Based on these findings the Hearing Officer recommended that Petitioner be terminated, which findings and recommendations were adopted by the appointing authority, resulting in Petitioner's dismissal from the position.

Petitioner appealed, contending that efforts to questions the Hearing Officer "to determine if there was any basis to argue that the Hearing Officer was biased" and objected to Respondents' opening statements as being  improper as they "referenced conduct underlying charges that were ultimately dismissed as well as conduct for which no charges were filed."

The Appellate Division ruled that contrary to Petitioner's claim of a right to inquire as to whether the Hearing Officer was biased, Petitioner was not entitled to question the Hearing Officer to determine if there was any basis to argue that the Hearing Officer was biased, explaining that "There is a presumption of integrity on those serving as adjudicators . . . and hearing officers are presumed to be free from bias," citing Donlon v Mills, 260 AD2d 971, leave to appeal denied, 94 NY2d 752 . The court then opined that since Petitioner "failed to establish any reason to question the Hearing Officer's impartiality, [it found] no basis to annul the determination on that ground."

Addressing Petitioner's contention that Respondents' opening statements were improper inasmuch as they referenced conduct underlying charges that were ultimately dismissed as well as conduct for which no charges were filed, the court reject those contention's, indicating that with respect to statements concerning conduct underlying the charges that were ultimately dismissed as untimely, there was no impropriety because, had Respondents established that such conduct would have constituted a crime, they would not have been untimely. 

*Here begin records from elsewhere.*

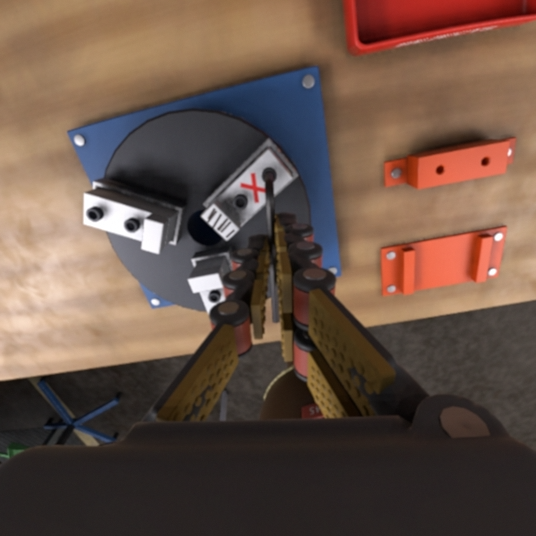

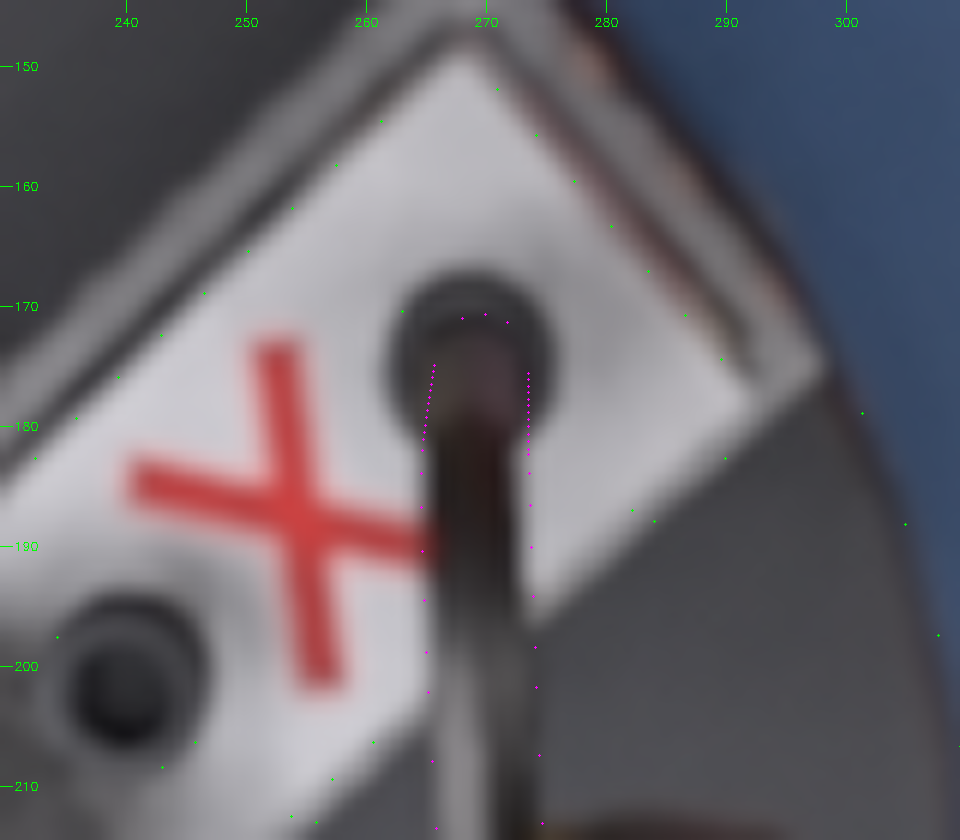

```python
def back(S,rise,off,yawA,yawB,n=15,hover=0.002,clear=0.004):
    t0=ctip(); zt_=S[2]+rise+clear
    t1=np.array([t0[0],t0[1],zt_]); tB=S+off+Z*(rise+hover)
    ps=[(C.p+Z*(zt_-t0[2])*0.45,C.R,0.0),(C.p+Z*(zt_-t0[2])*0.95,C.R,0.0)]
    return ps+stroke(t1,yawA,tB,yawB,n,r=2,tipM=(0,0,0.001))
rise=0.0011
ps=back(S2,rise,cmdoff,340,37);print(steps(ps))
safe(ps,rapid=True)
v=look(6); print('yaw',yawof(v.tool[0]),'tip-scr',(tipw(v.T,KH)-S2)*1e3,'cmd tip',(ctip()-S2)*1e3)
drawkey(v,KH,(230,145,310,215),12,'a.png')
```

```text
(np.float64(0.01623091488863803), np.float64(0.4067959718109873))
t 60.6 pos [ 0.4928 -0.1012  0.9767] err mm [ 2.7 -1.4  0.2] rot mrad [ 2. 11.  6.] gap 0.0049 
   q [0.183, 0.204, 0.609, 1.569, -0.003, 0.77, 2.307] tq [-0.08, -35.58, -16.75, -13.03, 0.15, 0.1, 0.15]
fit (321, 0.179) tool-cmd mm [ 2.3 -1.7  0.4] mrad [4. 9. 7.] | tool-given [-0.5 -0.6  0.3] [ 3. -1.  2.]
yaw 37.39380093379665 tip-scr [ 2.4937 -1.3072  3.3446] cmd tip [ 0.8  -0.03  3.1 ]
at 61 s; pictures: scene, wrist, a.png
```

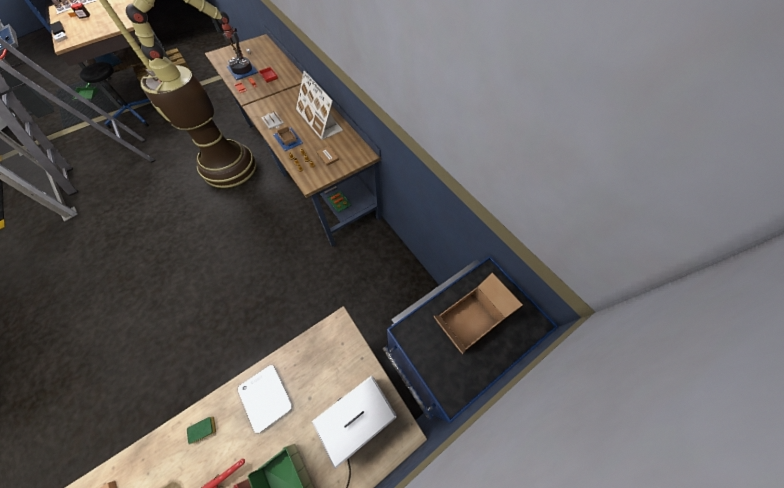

With respect to Petitioner's objections to statements concerning uncharged conduct, the Appellate Division said that the record "establishes that references to uncharged conduct were 'necessary to refute petitioner's attempts to explain his behavior' and his denials of guilt of the charged misconduct." Further, the decision indicates that the Hearing Officer "based his determination on specific and distinct findings as to each [specification] sustained; the dismissal recommendation was based on his finding that [Petitioner] was guilty of [four] very serious [specifications] of misconduct' . . . There is no record support for the contention that the determination or penalty recommendation was based on uncharged conduct."

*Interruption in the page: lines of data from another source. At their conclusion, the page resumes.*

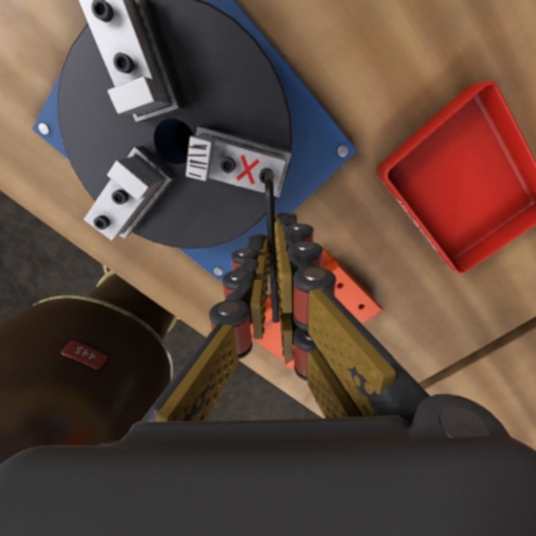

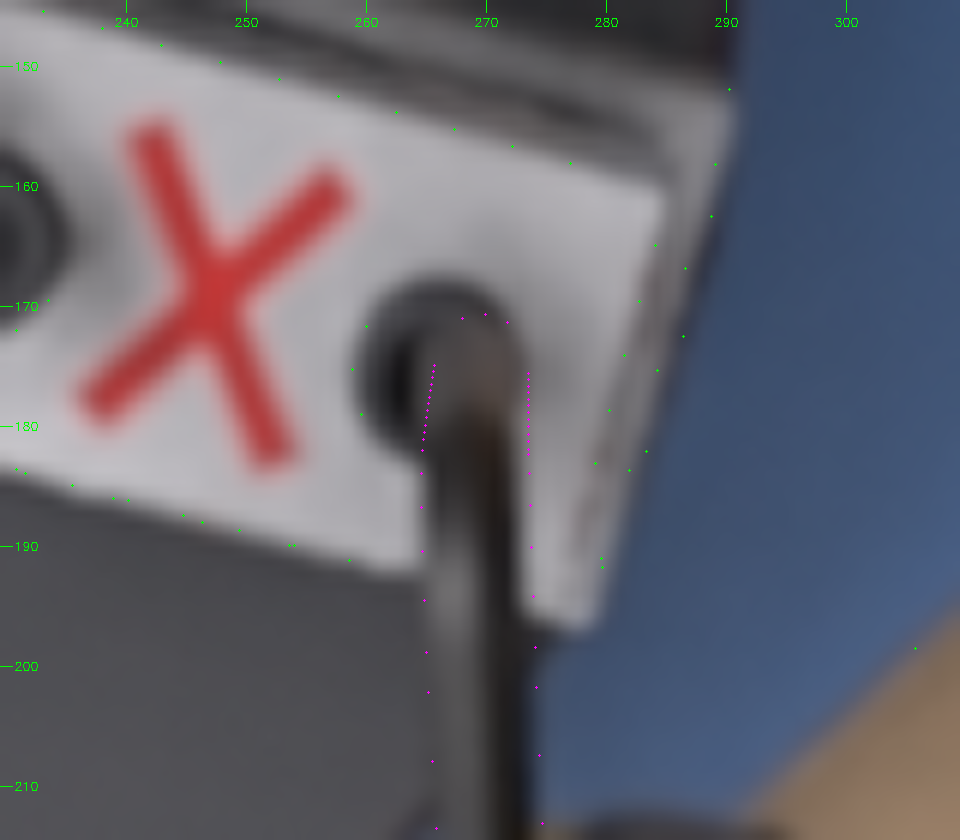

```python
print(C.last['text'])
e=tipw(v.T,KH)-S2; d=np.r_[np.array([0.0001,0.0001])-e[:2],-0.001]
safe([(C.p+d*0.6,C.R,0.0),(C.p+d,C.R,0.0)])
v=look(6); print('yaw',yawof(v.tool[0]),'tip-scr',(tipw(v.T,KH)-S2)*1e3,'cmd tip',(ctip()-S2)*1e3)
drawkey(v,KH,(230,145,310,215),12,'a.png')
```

In contrast, the Appellate Division found that Petitioner correctly contended that the Hearing Officer erred in relying on the preponderance of the evidence standard. However, opined the court, that error does not require it to annul the determination, explaining that the "preponderance of the evidence standard" used by the Hearing Officer "is a higher standard than the substantial evidence" standard Petitioner asserts should have been employed. Accordingly, the court found that Respondents satisfied a higher, rather than lower, standard of proof."

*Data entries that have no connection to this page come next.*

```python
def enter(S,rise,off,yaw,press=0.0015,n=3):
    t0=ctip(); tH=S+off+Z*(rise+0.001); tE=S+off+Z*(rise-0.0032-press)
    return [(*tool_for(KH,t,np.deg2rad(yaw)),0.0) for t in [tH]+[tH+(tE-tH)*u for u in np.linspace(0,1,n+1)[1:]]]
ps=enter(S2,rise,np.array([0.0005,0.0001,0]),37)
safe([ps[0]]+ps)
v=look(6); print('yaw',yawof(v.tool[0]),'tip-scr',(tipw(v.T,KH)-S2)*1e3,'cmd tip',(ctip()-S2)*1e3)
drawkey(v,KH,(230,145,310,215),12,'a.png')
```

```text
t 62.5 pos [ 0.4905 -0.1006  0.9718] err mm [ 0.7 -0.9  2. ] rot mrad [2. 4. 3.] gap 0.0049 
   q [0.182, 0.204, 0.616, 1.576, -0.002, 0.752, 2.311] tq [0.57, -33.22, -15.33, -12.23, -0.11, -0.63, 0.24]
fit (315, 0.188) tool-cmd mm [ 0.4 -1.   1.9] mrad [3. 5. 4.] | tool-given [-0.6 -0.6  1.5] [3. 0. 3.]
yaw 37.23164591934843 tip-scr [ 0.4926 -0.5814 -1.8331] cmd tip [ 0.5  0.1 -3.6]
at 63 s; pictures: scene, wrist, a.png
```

Concluding that Respondent's determination was supported by substantial evidence and the penalty of termination is not "so disproportionate to the offense as to be shocking to one's sense of fairness," the Pell Doctrine**, there was no abuse of discretion as a matter of law and unanimously confirmed Respondent's determination and dismissed Petitioner's complaint.


* Section 75.4, in pertinent part, provides that "no removal or disciplinary proceeding shall be commenced ... more than more than one year after the occurrence of the alleged incompetency or misconduct complained of and described in the charges, provided, however, that such limitations shall not apply where the incompetency or misconduct complained of and described in the charges would, if proved in a court of appropriate jurisdiction, constitute a crime."

** See Pell v Board of Educ. of Union Free School Dist. No. 1 of Towns of Scarsdale and Mamaroneck, 34 NY2d 222, generally referred to as the "Pell Doctrine."  Essentially the Pell Doctrine instructs that any permissible disciplinary penalty may be imposed on an employee found guilty of one or more disciplinary charges and specifications by an appointing authority or arbitrator unless the court finds that, considering the circumstances underlying the disciplinary action, such a penalty is "shocking to one's sense of fairness."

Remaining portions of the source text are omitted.